In a telephone interview, Father Maxim said the photos were removed because they didn't fit the theme of the exhibit, which was to show the czar's political, social and military activities.



However, the priest stressed that he does not believe Nicholas II had any significant weaknesses and was a true “hero of Russia.” In the future, he said, the church will seek to further elevate the czar's status and accomplishments in office.



“He was a great emperor and he did a lot of good things for Russia,” Father Maxim said in a telephone interview from Yekaterinburg.



Despite the spat about the exclusion of some photos, the Russian appetite for all things Romanov is large. Nearly 40,000 people have visited the exhibit, which features some never-before-seen documents and artifacts, including the bayonets that were used to kill some family members and the yellowed telegrams from the Soviet executioners, ordering litres of acid, which they doused over the bodies before burying them.



There are also documents detailing a peace conference in The Hague which the czar initiated in 1899.



Earlier this month, thousands of pilgrims flocked to Yekaterinburg, the Urals city about 1,300 kilometres east of Moscow, to mark the 90th anniversary of the family's death. Interest in the royals was also buoyed by the recent discovery of the remains of Crown Prince Alexei and Grand Duchess Maria. Their parents and siblings' remains were discovered in a mass grave outside the city in 1991. Last summer, an amateur historian discovered the second gravesite and subsequent DNA tests have confirmed their identities.
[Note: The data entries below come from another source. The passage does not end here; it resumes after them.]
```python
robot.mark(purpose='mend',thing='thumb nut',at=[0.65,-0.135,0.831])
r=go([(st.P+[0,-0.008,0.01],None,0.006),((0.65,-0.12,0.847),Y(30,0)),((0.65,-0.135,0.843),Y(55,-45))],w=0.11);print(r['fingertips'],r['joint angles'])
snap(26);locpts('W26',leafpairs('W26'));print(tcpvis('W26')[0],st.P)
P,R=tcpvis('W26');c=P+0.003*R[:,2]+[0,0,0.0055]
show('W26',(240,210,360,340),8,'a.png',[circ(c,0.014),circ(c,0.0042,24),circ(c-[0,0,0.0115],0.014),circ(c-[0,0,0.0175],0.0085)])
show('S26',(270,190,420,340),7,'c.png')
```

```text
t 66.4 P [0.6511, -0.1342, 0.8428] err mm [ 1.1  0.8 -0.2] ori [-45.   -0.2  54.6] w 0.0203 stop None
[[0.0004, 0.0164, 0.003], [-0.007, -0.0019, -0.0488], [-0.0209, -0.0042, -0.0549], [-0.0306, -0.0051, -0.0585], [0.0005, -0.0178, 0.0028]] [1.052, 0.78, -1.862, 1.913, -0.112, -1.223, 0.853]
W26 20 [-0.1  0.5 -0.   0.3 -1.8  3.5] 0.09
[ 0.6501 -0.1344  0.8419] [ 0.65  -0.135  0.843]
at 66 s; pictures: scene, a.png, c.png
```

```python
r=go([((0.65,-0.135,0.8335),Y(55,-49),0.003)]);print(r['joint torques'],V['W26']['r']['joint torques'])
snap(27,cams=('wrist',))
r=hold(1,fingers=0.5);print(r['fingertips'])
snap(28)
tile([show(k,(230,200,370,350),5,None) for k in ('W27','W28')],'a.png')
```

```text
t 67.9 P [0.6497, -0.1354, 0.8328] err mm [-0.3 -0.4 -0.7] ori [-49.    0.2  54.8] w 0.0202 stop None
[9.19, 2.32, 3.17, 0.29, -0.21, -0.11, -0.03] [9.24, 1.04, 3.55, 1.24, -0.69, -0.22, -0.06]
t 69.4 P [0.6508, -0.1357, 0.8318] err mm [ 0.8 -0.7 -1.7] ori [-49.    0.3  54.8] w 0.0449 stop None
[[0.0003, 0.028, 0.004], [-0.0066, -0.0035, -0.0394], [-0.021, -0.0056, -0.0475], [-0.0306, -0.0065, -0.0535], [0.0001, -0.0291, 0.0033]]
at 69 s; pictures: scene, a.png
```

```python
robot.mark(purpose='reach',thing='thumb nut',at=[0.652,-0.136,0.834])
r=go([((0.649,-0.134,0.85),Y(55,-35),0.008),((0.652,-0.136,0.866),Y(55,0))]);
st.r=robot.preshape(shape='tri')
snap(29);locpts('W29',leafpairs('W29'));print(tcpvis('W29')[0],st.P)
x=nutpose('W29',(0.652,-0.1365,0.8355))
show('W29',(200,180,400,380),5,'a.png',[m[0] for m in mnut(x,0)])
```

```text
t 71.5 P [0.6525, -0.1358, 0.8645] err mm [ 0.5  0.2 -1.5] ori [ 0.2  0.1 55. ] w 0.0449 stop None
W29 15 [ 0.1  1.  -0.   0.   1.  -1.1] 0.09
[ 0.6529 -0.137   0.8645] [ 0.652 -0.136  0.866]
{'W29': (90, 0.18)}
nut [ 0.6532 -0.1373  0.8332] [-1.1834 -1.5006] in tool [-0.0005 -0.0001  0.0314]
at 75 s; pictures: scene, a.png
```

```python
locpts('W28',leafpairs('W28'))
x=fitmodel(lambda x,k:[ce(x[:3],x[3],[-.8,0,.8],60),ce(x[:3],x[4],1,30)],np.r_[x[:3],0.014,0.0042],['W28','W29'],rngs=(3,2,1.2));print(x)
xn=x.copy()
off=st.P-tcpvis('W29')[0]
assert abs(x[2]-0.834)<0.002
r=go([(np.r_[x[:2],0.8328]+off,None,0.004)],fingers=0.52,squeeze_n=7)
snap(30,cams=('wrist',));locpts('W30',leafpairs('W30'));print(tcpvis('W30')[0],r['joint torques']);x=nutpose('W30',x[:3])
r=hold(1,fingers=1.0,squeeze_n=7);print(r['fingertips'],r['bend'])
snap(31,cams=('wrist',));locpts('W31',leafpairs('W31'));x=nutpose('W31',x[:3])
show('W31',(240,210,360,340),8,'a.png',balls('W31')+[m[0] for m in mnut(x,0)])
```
Since their deaths in 1918, the lives and deaths of Russia's Romanov family have inspired books, films and pretenders to the throne the world over. The most infamous was a claim from a Polish peasant, Anna Anderson, who said she was the Grand Duchess Anastasia, the czar's youngest daughter. DNA tests after her death discredited her claims.



The official Soviet narrative, taught to schoolchildren, was that Nicholas II was a weak and violent ruler who destroyed Russia and deserved to die.



Western historians were kinder, although the consensus was that he was a naive leader, ill-equipped to steer a massive empire on the verge of a Bolshevik revolution.



Some older visitors to the Moscow exhibit seemed overwhelmed by the discrepancy between the czar's current reputation and the version that was drummed into them during the Soviet era.
“We were taught that all of them were enemies of the people,” said visitor Galina Glabokova, 52. “What we were told wasn't true. It was a tragedy. Our new society began with the blood of this family.”



Liudmila Mukhamedova, a curator with the Moscow Museum, went further. She described the doomed czar as a visionary leader who faced his death with “Christian humility.”



“He thought about his family, which he adored,” she said. “But I think he thought more about Russia's future. He was ready to sacrifice himself for his country.”



Her introduction to the lives of Russia's last imperial family may have been less complete than she knew. Absent from this exhibit are any traces of Czar Nicholas II's well-documented human foibles, including the family's infamous association with the manipulative mystic Rasputin, as well as his wife Alexandra's fondness for expensive jewels.